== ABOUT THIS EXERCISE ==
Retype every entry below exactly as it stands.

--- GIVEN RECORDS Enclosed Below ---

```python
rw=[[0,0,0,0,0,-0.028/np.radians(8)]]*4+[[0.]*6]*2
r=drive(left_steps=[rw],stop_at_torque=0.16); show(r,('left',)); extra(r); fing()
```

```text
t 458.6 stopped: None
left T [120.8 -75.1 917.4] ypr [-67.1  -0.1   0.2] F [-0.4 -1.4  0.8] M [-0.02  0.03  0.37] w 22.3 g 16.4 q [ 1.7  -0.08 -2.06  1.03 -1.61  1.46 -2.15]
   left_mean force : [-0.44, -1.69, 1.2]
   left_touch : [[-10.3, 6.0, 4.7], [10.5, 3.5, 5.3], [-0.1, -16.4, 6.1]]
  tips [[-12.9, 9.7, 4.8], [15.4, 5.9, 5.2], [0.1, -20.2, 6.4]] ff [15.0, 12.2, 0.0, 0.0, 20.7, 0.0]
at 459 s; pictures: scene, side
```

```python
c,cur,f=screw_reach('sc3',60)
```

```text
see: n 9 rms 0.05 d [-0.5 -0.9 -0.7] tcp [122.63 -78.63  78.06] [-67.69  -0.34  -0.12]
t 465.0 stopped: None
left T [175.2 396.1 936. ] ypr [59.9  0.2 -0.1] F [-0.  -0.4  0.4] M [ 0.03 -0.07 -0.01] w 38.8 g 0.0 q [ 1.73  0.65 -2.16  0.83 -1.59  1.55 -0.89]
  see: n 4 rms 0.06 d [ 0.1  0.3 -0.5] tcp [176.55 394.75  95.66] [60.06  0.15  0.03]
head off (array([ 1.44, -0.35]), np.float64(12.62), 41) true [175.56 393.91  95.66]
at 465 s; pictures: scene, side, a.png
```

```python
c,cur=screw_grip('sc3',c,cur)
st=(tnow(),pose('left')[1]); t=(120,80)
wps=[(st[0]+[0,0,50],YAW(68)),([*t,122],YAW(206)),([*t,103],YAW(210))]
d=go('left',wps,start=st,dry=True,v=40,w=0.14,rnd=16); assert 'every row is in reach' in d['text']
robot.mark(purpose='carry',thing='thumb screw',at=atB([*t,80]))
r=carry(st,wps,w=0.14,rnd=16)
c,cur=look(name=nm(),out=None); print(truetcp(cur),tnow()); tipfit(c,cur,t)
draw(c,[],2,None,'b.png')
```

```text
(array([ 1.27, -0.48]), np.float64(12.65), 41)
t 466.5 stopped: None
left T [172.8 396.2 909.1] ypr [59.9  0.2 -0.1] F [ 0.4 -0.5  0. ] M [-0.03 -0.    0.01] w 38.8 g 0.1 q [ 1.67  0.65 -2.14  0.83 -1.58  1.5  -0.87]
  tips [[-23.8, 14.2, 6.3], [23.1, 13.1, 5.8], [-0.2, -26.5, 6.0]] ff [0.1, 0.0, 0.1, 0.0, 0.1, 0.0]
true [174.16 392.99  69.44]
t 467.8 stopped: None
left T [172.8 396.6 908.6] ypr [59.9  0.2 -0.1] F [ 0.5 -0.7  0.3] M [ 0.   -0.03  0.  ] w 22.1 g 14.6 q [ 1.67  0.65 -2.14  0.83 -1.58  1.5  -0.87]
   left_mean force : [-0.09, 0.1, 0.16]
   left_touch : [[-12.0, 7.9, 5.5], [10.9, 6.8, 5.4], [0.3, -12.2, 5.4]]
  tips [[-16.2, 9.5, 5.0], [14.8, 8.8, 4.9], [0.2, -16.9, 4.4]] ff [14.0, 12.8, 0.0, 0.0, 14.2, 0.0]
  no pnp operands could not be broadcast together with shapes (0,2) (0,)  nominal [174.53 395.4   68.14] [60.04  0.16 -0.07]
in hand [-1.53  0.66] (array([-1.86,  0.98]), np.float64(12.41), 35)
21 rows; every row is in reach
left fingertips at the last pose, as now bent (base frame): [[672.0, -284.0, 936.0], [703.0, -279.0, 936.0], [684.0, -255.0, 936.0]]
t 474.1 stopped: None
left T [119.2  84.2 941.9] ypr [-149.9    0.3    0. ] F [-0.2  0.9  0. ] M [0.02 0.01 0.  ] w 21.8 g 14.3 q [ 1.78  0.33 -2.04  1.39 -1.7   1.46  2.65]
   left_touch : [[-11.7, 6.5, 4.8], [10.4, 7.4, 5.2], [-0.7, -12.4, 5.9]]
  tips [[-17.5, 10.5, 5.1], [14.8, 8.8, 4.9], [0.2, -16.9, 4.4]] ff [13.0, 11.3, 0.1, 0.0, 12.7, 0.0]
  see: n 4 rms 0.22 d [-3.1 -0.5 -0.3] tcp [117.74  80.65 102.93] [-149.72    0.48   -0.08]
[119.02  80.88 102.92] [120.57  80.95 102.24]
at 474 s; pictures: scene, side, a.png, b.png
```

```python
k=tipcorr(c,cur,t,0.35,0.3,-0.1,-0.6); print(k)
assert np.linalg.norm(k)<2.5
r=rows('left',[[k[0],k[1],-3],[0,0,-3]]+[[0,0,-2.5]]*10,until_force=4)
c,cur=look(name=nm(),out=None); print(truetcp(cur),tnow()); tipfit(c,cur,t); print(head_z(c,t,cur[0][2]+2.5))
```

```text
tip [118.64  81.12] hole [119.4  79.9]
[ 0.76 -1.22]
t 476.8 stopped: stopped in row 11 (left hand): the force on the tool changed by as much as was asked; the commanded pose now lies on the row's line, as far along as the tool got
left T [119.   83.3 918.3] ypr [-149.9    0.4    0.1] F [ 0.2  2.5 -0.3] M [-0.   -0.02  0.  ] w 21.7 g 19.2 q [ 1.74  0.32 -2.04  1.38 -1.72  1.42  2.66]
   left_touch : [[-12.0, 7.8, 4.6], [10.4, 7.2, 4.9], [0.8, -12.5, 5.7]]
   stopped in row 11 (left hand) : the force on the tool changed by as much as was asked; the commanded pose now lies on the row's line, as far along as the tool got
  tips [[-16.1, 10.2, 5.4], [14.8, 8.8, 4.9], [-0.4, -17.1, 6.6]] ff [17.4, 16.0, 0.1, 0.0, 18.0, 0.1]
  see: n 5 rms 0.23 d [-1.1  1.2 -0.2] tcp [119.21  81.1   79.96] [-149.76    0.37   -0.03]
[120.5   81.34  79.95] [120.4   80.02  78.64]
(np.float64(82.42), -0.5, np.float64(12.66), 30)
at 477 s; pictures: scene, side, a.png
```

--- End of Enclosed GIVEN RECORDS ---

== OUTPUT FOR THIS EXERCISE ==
```python
rw=[[0,0,0,0,0,-0.028/np.radians(8)]]*4+[[0.]*6]*2
r=drive(left_steps=[rw],stop_at_torque=0.16); show(r,('left',)); extra(r); fing()
```

```text
t 458.6 stopped: None
left T [120.8 -75.1 917.4] ypr [-67.1  -0.1   0.2] F [-0.4 -1.4  0.8] M [-0.02  0.03  0.37] w 22.3 g 16.4 q [ 1.7  -0.08 -2.06  1.03 -1.61  1.46 -2.15]
   left_mean force : [-0.44, -1.69, 1.2]
   left_touch : [[-10.3, 6.0, 4.7], [10.5, 3.5, 5.3], [-0.1, -16.4, 6.1]]
  tips [[-12.9, 9.7, 4.8], [15.4, 5.9, 5.2], [0.1, -20.2, 6.4]] ff [15.0, 12.2, 0.0, 0.0, 20.7, 0.0]
at 459 s; pictures: scene, side
```

```python
c,cur,f=screw_reach('sc3',60)
```

```text
see: n 9 rms 0.05 d [-0.5 -0.9 -0.7] tcp [122.63 -78.63  78.06] [-67.69  -0.34  -0.12]
t 465.0 stopped: None
left T [175.2 396.1 936. ] ypr [59.9  0.2 -0.1] F [-0.  -0.4  0.4] M [ 0.03 -0.07 -0.01] w 38.8 g 0.0 q [ 1.73  0.65 -2.16  0.83 -1.59  1.55 -0.89]
  see: n 4 rms 0.06 d [ 0.1  0.3 -0.5] tcp [176.55 394.75  95.66] [60.06  0.15  0.03]
head off (array([ 1.44, -0.35]), np.float64(12.62), 41) true [175.56 393.91  95.66]
at 465 s; pictures: scene, side, a.png
```

```python
c,cur=screw_grip('sc3',c,cur)
st=(tnow(),pose('left')[1]); t=(120,80)
wps=[(st[0]+[0,0,50],YAW(68)),([*t,122],YAW(206)),([*t,103],YAW(210))]
d=go('left',wps,start=st,dry=True,v=40,w=0.14,rnd=16); assert 'every row is in reach' in d['text']
robot.mark(purpose='carry',thing='thumb screw',at=atB([*t,80]))
r=carry(st,wps,w=0.14,rnd=16)
c,cur=look(name=nm(),out=None); print(truetcp(cur),tnow()); tipfit(c,cur,t)
draw(c,[],2,None,'b.png')
```

```text
(array([ 1.27, -0.48]), np.float64(12.65), 41)
t 466.5 stopped: None
left T [172.8 396.2 909.1] ypr [59.9  0.2 -0.1] F [ 0.4 -0.5  0. ] M [-0.03 -0.    0.01] w 38.8 g 0.1 q [ 1.67  0.65 -2.14  0.83 -1.58  1.5  -0.87]
  tips [[-23.8, 14.2, 6.3], [23.1, 13.1, 5.8], [-0.2, -26.5, 6.0]] ff [0.1, 0.0, 0.1, 0.0, 0.1, 0.0]
true [174.16 392.99  69.44]
t 467.8 stopped: None
left T [172.8 396.6 908.6] ypr [59.9  0.2 -0.1] F [ 0.5 -0.7  0.3] M [ 0.   -0.03  0.  ] w 22.1 g 14.6 q [ 1.67  0.65 -2.14  0.83 -1.58  1.5  -0.87]
   left_mean force : [-0.09, 0.1, 0.16]
   left_touch : [[-12.0, 7.9, 5.5], [10.9, 6.8, 5.4], [0.3, -12.2, 5.4]]
  tips [[-16.2, 9.5, 5.0], [14.8, 8.8, 4.9], [0.2, -16.9, 4.4]] ff [14.0, 12.8, 0.0, 0.0, 14.2, 0.0]
  no pnp operands could not be broadcast together with shapes (0,2) (0,)  nominal [174.53 395.4   68.14] [60.04  0.16 -0.07]
in hand [-1.53  0.66] (array([-1.86,  0.98]), np.float64(12.41), 35)
21 rows; every row is in reach
left fingertips at the last pose, as now bent (base frame): [[672.0, -284.0, 936.0], [703.0, -279.0, 936.0], [684.0, -255.0, 936.0]]
t 474.1 stopped: None
left T [119.2  84.2 941.9] ypr [-149.9    0.3    0. ] F [-0.2  0.9  0. ] M [0.02 0.01 0.  ] w 21.8 g 14.3 q [ 1.78  0.33 -2.04  1.39 -1.7   1.46  2.65]
   left_touch : [[-11.7, 6.5, 4.8], [10.4, 7.4, 5.2], [-0.7, -12.4, 5.9]]
  tips [[-17.5, 10.5, 5.1], [14.8, 8.8, 4.9], [0.2, -16.9, 4.4]] ff [13.0, 11.3, 0.1, 0.0, 12.7, 0.0]
  see: n 4 rms 0.22 d [-3.1 -0.5 -0.3] tcp [117.74  80.65 102.93] [-149.72    0.48   -0.08]
[119.02  80.88 102.92] [120.57  80.95 102.24]
at 474 s; pictures: scene, side, a.png, b.png
```

```python
k=tipcorr(c,cur,t,0.35,0.3,-0.1,-0.6); print(k)
assert np.linalg.norm(k)<2.5
r=rows('left',[[k[0],k[1],-3],[0,0,-3]]+[[0,0,-2.5]]*10,until_force=4)
c,cur=look(name=nm(),out=None); print(truetcp(cur),tnow()); tipfit(c,cur,t); print(head_z(c,t,cur[0][2]+2.5))
```

```text
tip [118.64  81.12] hole [119.4  79.9]
[ 0.76 -1.22]
t 476.8 stopped: stopped in row 11 (left hand): the force on the tool changed by as much as was asked; the commanded pose now lies on the row's line, as far along as the tool got
left T [119.   83.3 918.3] ypr [-149.9    0.4    0.1] F [ 0.2  2.5 -0.3] M [-0.   -0.02  0.  ] w 21.7 g 19.2 q [ 1.74  0.32 -2.04  1.38 -1.72  1.42  2.66]
   left_touch : [[-12.0, 7.8, 4.6], [10.4, 7.2, 4.9], [0.8, -12.5, 5.7]]
   stopped in row 11 (left hand) : the force on the tool changed by as much as was asked; the commanded pose now lies on the row's line, as far along as the tool got
  tips [[-16.1, 10.2, 5.4], [14.8, 8.8, 4.9], [-0.4, -17.1, 6.6]] ff [17.4, 16.0, 0.1, 0.0, 18.0, 0.1]
  see: n 5 rms 0.23 d [-1.1  1.2 -0.2] tcp [119.21  81.1   79.96] [-149.76    0.37   -0.03]
[120.5   81.34  79.95] [120.4   80.02  78.64]
(np.float64(82.42), -0.5, np.float64(12.66), 30)
at 477 s; pictures: scene, side, a.png
```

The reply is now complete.